In the 1920s, Fort Lauderdale swelled from a population of 2,300 to nearly 9,000. Toward the end of that decade, a young aviation enthusiast named Merle Fogg brought locals into a brave new transportation age.
Fort Lauderdale had seen nothing like Fogg and his twin-winged biplane – similar to the one the Wright Brothers piloted into history. With the plane parked in a makeshift hangar along Las Olas Boulevard, Fogg barnstormed the state with high-flying daredevil maneuvers. He also operated a flying service, documented damage from a brutal 1926 hurricane with aerial photography and trained dozens of first-time pilots. But Fogg’s life came to a premature close: Aviation’s biggest local promoter died tragically in an air crash at the age of 29, with one of his student pilots at the controls.
His life and death spurred a groundswell of support for the city’s first airport. Merle L. Fogg Municipal Airport, two criss-crossed strips of unpaved runways, opened in 1929. It was built on the ninth hole fairway of a defunct golf course that Fogg had purchased for the purpose.
The airport kept that name until shortly after war was declared in 1941 and the Nazis began attacking Allied shipping along the coast. Broward cities were blacked out at night, and the Coast Guard patrolled the waters looking for submarines.
Thus, the sleepy municipal airport underwent a massive transformation. The U.S. Navy took it over, giving it a new name and mission: Naval Air Station Fort Lauderdale.
It was a boon for the city in more ways than one. At the time there was widespread gas rationing, which cut back on tourism and real estate development. But with the Naval Air Station came lots of wartime activity, including new facilities and thousands of American and British men and women training to be flight crews, ground crews and maintenance support workers.
The air station soon mushroomed to 200 buildings and became the home of the TBF and TBM Avengers, the largest single-engine planes used in the war. Made by Grumman, the torpedo bomber was capable of taking off from aircraft carriers and featured folding-wings technology perfect for saving space on carrier decks.
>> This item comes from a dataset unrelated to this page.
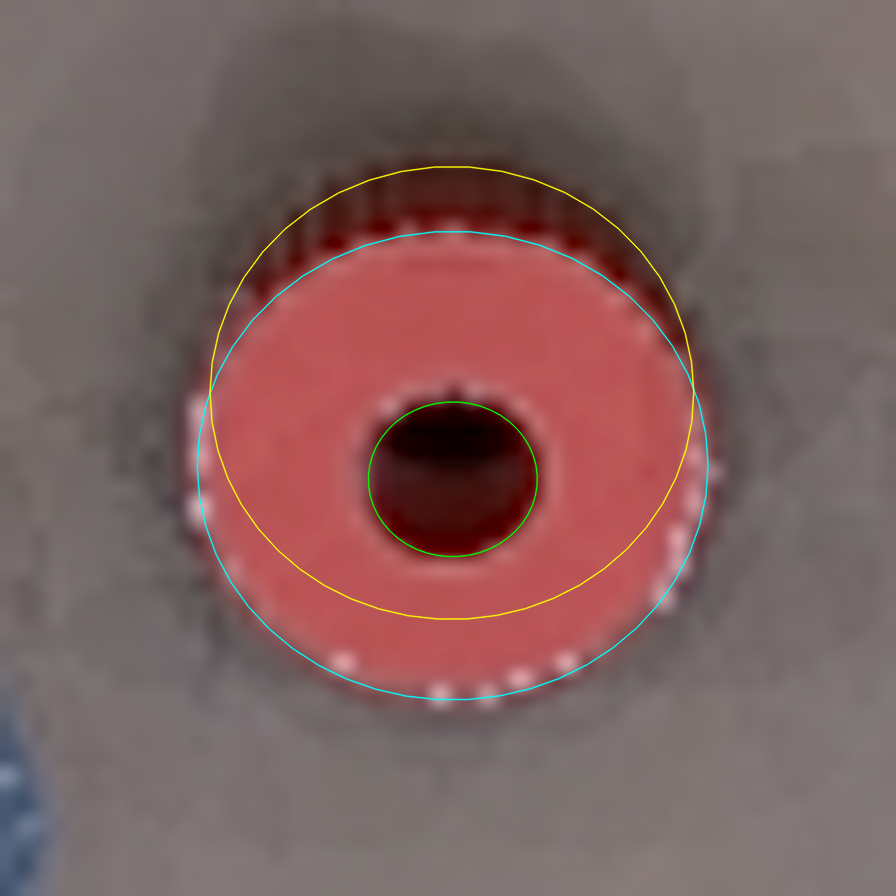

Some of the air station personnel were trained and housed in the Lauderdale Beach and Tradewinds hotels. And, as hard as it is to imagine today, a gunnery range preceded today’s resorts along the beach in Lauderdale-By-The-Sea. (It’s unlikely, however that the trainees had much time to enjoy the sand and surf.)
In addition to the air station, where some 14,000 personnel were housed, several satellite airfields known as NOLF – “Naval outlying landing fields” – were commissioned nearby. One became Fort Lauderdale Executive Airport.
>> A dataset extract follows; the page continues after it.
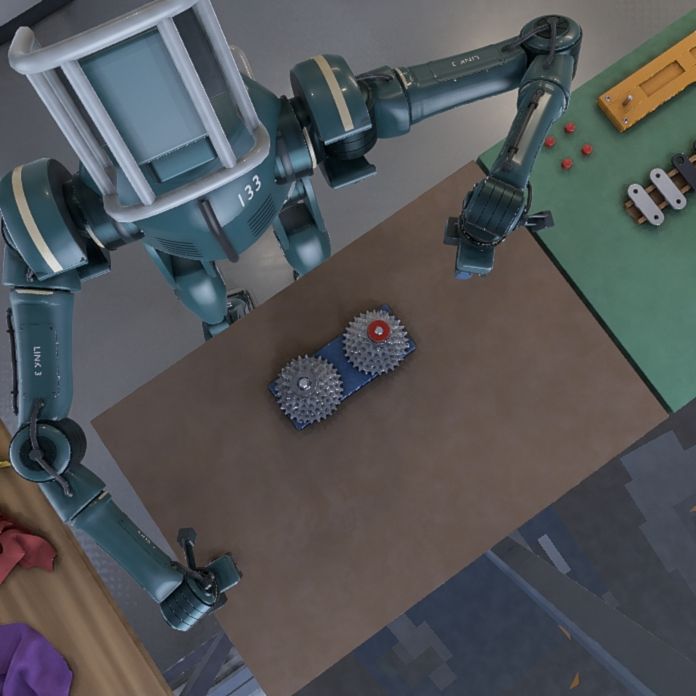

In 1946, the devastating war over, Broward County – which had contributed 5,536 citizens to the armed forces, with 76 of those lives lost – would reclaim and rename a much-enhanced facility, calling it Broward County International Airport. It eventually grew into the modern facility we know as Fort Lauderdale-Hollywood International Airport.
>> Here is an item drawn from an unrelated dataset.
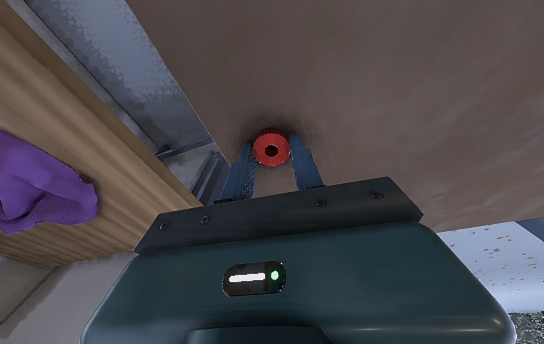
But before the international airport era, history was made at Naval Air Station Fort Lauderdale. Among the pilots trained there was a future president, George H.W. Bush, class of 1943.
And in 1945 came one of the more infamous chapters in aviation history, the subject of dozens of books and documentaries. Five Avengers and their crews mysteriously disappeared on a training mission near the Bahamas. No remains or wreckage were ever found. Thus began the saga of the Bermuda Triangle.
The squadron left from none other than the Naval Air Station Fort Lauderdale.